Data from: Elevation is a stronger predictor of morphological trait divergence than competition in a radiation of tropical lizards
Slavenko, Alex; Allison, Allen; Meiri, Shai (2020), Data from: Elevation is a stronger predictor of morphological trait divergence than competition in a radiation of tropical lizards, Dryad, Dataset, https://doi.org/10.5061/dryad.hdr7sqvgs
1. Adaptations for efficient performance are expected to shape animal morphology based on selection for microhabitat use and ecological forces. The presence of competitor species is predicted to cause niches to contract and enhance trait divergence. Therefore, increased species richness is expected to lead to greater trait divergence, and to result in reduced overlap and similarity between morphologies of sympatric species.
2. We examined patterns of morphospace occupancy and partitioning in the skink fauna of New Guinea, the world’s largest tropical island. Because skink species richness is largely decoupled from elevation in New Guinea, we could examine the effects of both factors (as proxies for competition and abiotic conditions), on morphospace occupancy and partitioning.
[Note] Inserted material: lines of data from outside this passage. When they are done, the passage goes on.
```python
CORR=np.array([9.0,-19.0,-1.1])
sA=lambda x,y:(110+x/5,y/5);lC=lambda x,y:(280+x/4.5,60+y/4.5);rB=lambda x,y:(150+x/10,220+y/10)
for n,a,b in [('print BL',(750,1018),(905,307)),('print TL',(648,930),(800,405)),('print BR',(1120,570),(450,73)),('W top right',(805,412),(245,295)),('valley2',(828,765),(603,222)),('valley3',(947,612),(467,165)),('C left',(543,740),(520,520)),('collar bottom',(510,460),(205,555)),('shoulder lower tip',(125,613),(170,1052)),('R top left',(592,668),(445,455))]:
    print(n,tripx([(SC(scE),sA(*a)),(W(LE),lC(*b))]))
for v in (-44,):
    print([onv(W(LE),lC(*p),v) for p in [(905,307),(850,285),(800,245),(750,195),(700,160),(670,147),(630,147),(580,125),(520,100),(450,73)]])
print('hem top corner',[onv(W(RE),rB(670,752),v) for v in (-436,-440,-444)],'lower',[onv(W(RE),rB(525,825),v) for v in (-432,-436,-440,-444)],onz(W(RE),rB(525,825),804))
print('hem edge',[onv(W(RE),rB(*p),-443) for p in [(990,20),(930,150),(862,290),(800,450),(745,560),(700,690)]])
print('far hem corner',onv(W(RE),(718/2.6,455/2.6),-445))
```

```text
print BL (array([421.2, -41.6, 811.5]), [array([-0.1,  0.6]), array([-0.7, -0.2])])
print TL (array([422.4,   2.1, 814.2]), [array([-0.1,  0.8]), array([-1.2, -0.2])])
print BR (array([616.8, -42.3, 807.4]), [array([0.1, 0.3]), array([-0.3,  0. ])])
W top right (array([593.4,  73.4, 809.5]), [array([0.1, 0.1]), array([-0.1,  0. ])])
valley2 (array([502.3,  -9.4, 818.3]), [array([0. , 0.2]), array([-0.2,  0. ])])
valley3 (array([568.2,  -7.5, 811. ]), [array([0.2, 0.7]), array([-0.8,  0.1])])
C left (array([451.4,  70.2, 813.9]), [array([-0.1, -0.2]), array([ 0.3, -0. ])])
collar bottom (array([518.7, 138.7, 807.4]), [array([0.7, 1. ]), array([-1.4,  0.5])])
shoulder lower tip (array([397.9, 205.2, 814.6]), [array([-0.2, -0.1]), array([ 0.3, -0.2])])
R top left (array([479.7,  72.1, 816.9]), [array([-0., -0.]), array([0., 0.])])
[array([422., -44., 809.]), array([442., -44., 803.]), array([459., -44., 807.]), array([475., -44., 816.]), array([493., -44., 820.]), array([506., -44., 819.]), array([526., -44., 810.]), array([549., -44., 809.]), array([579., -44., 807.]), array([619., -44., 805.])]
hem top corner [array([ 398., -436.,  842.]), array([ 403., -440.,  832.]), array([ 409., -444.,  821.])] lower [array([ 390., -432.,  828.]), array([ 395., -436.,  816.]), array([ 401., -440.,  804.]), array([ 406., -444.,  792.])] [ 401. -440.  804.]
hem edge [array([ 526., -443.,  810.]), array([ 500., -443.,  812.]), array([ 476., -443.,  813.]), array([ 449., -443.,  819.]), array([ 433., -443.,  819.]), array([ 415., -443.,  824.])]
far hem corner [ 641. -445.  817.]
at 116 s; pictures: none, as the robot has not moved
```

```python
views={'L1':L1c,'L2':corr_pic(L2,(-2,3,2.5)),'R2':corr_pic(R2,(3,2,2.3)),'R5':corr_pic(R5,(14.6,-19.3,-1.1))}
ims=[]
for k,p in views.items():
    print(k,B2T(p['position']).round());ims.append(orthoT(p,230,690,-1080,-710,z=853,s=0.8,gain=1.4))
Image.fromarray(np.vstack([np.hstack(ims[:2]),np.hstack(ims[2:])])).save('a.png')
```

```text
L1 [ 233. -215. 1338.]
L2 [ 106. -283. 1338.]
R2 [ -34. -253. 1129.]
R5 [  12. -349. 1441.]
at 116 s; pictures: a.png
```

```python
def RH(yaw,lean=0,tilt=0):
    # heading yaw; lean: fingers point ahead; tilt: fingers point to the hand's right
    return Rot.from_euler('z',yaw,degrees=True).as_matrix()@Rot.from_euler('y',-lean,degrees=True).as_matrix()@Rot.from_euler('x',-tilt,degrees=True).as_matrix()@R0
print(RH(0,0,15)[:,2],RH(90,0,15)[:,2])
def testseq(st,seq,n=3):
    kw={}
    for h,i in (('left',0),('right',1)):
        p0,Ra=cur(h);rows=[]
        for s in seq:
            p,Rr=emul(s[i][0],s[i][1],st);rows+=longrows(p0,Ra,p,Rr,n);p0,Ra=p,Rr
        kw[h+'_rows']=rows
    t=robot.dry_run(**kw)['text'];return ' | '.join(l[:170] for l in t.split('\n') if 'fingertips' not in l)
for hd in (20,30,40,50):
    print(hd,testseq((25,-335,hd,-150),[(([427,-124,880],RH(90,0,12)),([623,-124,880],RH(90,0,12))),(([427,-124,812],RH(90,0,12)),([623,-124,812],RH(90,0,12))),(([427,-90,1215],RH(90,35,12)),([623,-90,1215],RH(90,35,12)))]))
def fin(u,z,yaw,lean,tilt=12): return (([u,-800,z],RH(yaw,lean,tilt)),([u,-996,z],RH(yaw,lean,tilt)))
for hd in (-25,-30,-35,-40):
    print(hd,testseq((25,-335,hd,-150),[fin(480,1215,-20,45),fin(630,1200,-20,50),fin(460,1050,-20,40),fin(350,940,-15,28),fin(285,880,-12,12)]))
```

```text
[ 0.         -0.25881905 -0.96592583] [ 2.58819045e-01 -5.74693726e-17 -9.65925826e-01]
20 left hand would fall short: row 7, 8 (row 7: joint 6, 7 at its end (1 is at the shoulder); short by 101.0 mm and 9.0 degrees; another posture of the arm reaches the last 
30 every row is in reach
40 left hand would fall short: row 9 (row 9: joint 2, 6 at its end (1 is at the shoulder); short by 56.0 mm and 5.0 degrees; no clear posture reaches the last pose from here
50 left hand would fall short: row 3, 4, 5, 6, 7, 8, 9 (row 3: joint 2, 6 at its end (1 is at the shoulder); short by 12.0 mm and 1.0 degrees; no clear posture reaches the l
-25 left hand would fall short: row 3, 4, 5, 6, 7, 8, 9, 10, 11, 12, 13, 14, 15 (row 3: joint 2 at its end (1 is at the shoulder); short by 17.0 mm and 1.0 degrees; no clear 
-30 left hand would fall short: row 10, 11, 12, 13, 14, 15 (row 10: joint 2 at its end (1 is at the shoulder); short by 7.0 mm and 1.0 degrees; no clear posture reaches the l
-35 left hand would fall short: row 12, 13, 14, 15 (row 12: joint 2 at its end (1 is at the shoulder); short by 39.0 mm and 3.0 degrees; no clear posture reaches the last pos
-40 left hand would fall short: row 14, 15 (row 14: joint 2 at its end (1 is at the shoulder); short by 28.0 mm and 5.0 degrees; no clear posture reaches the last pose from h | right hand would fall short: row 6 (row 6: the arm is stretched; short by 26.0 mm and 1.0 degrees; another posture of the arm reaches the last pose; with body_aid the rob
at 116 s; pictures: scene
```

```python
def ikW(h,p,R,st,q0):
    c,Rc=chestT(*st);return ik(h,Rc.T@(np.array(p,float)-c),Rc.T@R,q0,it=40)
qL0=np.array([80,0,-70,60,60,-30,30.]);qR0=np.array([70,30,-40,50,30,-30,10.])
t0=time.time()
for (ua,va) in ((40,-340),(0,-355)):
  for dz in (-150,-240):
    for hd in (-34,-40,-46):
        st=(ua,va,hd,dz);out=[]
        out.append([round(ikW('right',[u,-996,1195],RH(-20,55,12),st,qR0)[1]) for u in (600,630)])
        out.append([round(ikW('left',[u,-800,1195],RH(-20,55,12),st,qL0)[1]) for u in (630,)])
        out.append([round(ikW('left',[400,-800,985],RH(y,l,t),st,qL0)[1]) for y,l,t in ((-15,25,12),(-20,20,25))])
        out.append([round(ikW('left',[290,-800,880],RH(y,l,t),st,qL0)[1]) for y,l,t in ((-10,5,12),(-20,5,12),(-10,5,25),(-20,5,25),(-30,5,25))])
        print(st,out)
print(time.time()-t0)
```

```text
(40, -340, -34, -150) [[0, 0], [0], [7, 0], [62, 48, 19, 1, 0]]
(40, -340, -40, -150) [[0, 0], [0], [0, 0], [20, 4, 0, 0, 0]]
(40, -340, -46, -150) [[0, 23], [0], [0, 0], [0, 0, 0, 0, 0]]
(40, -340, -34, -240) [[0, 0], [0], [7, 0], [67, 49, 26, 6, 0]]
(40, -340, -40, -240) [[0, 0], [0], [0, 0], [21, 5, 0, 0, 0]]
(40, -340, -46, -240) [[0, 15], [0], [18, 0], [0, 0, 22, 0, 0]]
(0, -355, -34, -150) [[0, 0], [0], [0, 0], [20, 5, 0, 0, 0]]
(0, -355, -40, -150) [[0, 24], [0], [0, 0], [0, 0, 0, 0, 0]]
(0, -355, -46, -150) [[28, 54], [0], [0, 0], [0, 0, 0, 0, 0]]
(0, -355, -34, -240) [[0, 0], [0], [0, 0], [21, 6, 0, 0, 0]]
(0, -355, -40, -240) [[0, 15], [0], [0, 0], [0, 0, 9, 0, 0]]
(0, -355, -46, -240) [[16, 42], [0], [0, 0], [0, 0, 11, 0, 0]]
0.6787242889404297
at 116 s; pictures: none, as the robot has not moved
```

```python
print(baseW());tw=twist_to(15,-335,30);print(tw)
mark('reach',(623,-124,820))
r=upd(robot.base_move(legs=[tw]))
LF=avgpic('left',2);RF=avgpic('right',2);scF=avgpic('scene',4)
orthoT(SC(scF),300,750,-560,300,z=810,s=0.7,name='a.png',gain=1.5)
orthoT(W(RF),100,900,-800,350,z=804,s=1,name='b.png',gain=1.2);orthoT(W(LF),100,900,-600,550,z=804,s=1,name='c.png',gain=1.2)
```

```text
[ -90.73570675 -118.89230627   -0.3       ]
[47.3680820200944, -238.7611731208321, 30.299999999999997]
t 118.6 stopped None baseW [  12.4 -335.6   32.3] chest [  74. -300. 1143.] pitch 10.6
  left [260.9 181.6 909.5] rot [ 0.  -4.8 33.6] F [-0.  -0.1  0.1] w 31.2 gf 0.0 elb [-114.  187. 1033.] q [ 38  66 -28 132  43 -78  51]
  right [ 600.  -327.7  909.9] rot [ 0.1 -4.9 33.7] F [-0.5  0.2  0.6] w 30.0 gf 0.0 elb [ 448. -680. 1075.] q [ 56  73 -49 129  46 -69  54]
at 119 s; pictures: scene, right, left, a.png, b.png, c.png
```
3. We measured 1860 specimens from 79 species of skinks throughout Papua New Guinea, and examined their morphospace occupancy in a spatial context. We calculated for each assemblage within equal-area cells, the volume of morphospace occupied by all skinks, the mean volume occupied per species, and the mean distance and overlap between all species pairs. We then examined if these metrics are related to species richness and elevation.
4. Elevation is a stronger predictor of morphospace occupancy than species richness. As elevation increases intraspecific variation decreases and morphologies become more similar to each other, such that overall morphospace occupancy decreases. Highland skinks are, on average, smaller, thinner, and shorter limbed than lowland species.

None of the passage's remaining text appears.